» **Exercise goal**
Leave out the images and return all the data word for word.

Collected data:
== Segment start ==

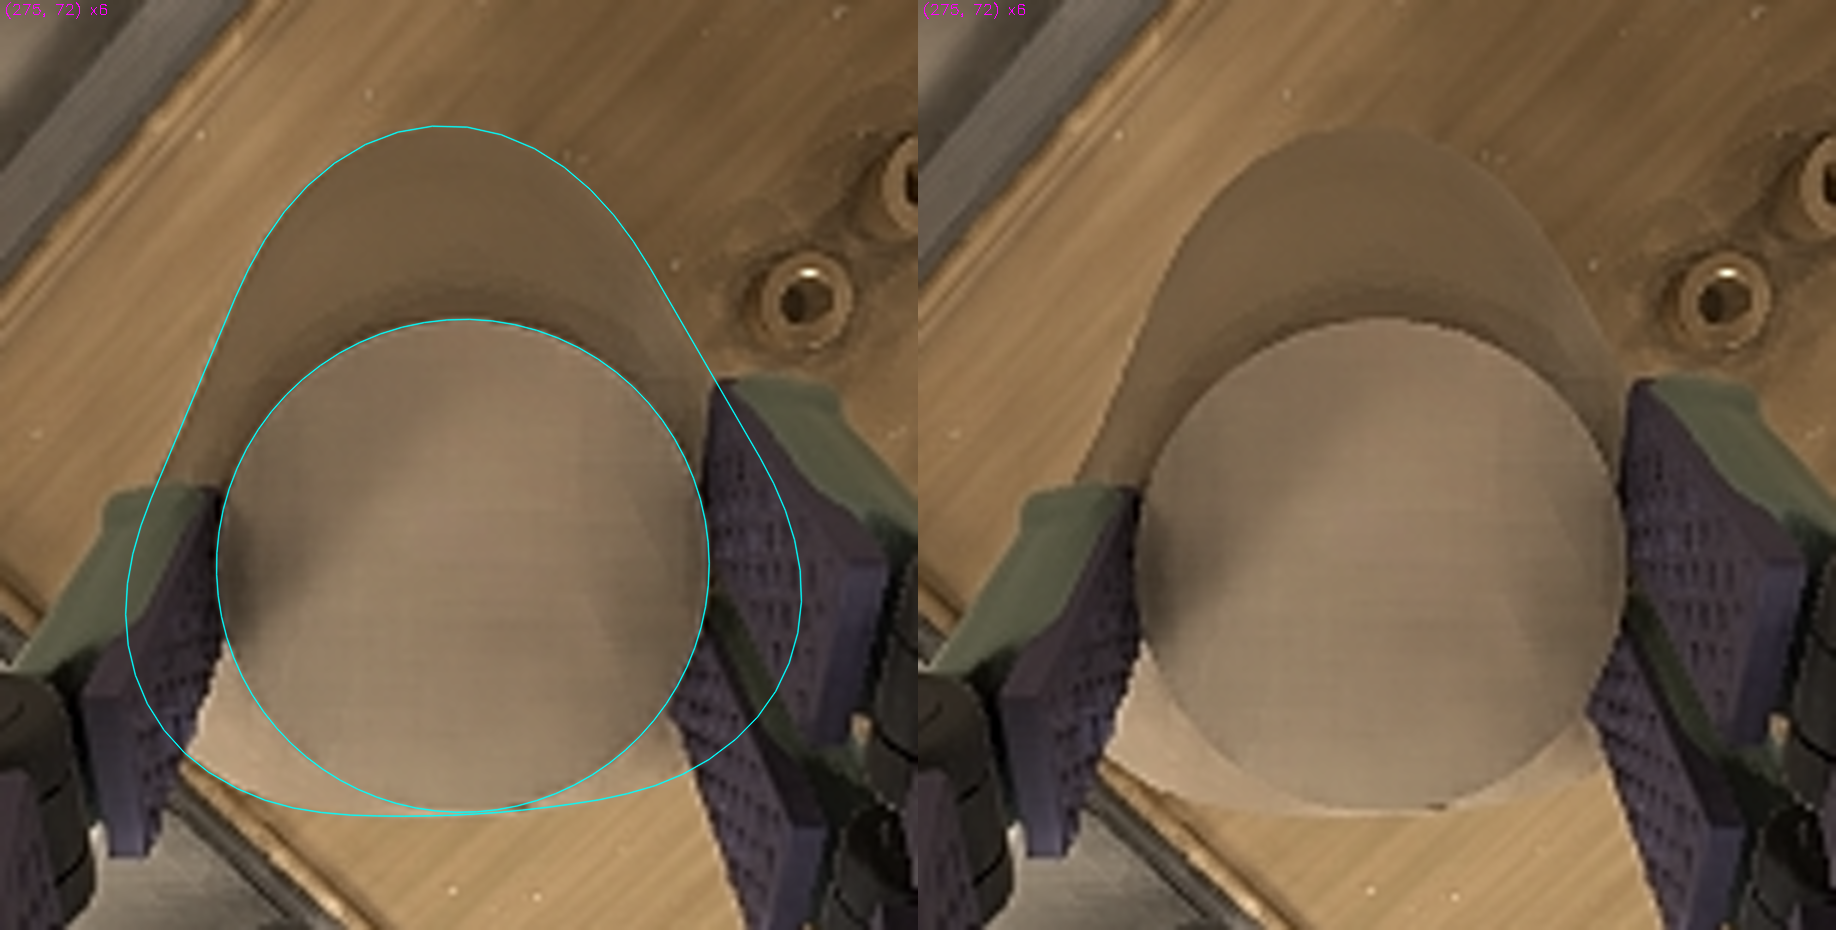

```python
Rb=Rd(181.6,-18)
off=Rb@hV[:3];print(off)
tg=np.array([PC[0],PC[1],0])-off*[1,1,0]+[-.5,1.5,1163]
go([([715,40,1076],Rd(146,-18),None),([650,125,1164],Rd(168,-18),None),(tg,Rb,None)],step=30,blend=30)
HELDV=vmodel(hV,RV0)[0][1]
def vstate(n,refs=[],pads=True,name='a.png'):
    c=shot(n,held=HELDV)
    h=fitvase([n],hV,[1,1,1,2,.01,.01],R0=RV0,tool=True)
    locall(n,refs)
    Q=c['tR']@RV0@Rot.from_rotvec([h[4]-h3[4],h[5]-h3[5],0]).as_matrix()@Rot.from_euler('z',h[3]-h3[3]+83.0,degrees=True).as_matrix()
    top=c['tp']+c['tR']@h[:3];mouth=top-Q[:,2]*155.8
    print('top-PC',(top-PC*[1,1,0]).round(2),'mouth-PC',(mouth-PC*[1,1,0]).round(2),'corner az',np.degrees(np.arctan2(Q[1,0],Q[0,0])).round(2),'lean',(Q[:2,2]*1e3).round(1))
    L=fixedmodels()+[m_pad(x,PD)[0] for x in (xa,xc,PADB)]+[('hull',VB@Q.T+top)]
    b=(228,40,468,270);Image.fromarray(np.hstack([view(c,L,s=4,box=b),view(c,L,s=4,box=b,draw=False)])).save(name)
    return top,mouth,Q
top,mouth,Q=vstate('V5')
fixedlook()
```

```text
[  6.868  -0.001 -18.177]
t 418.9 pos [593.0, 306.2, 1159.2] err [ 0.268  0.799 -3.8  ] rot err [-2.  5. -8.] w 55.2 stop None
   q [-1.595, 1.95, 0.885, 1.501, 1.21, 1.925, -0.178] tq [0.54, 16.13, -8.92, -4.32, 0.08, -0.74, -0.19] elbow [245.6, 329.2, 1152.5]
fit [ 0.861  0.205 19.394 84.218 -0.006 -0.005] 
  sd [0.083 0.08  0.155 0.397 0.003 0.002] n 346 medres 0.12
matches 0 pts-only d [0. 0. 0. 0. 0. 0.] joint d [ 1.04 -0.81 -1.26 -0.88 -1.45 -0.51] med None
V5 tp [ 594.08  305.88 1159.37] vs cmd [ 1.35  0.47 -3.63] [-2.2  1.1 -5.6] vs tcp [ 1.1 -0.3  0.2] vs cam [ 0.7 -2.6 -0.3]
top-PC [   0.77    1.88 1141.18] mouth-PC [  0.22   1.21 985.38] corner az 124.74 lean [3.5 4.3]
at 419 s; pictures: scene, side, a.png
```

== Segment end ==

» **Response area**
```python
Rb=Rd(181.6,-18)
off=Rb@hV[:3];print(off)
tg=np.array([PC[0],PC[1],0])-off*[1,1,0]+[-.5,1.5,1163]
go([([715,40,1076],Rd(146,-18),None),([650,125,1164],Rd(168,-18),None),(tg,Rb,None)],step=30,blend=30)
HELDV=vmodel(hV,RV0)[0][1]
def vstate(n,refs=[],pads=True,name='a.png'):
    c=shot(n,held=HELDV)
    h=fitvase([n],hV,[1,1,1,2,.01,.01],R0=RV0,tool=True)
    locall(n,refs)
    Q=c['tR']@RV0@Rot.from_rotvec([h[4]-h3[4],h[5]-h3[5],0]).as_matrix()@Rot.from_euler('z',h[3]-h3[3]+83.0,degrees=True).as_matrix()
    top=c['tp']+c['tR']@h[:3];mouth=top-Q[:,2]*155.8
    print('top-PC',(top-PC*[1,1,0]).round(2),'mouth-PC',(mouth-PC*[1,1,0]).round(2),'corner az',np.degrees(np.arctan2(Q[1,0],Q[0,0])).round(2),'lean',(Q[:2,2]*1e3).round(1))
    L=fixedmodels()+[m_pad(x,PD)[0] for x in (xa,xc,PADB)]+[('hull',VB@Q.T+top)]
    b=(228,40,468,270);Image.fromarray(np.hstack([view(c,L,s=4,box=b),view(c,L,s=4,box=b,draw=False)])).save(name)
    return top,mouth,Q
top,mouth,Q=vstate('V5')
fixedlook()
```

```text
[  6.868  -0.001 -18.177]
t 418.9 pos [593.0, 306.2, 1159.2] err [ 0.268  0.799 -3.8  ] rot err [-2.  5. -8.] w 55.2 stop None
   q [-1.595, 1.95, 0.885, 1.501, 1.21, 1.925, -0.178] tq [0.54, 16.13, -8.92, -4.32, 0.08, -0.74, -0.19] elbow [245.6, 329.2, 1152.5]
fit [ 0.861  0.205 19.394 84.218 -0.006 -0.005] 
  sd [0.083 0.08  0.155 0.397 0.003 0.002] n 346 medres 0.12
matches 0 pts-only d [0. 0. 0. 0. 0. 0.] joint d [ 1.04 -0.81 -1.26 -0.88 -1.45 -0.51] med None
V5 tp [ 594.08  305.88 1159.37] vs cmd [ 1.35  0.47 -3.63] [-2.2  1.1 -5.6] vs tcp [ 1.1 -0.3  0.2] vs cam [ 0.7 -2.6 -0.3]
top-PC [   0.77    1.88 1141.18] mouth-PC [  0.22   1.21 985.38] corner az 124.74 lean [3.5 4.3]
at 419 s; pictures: scene, side, a.png
```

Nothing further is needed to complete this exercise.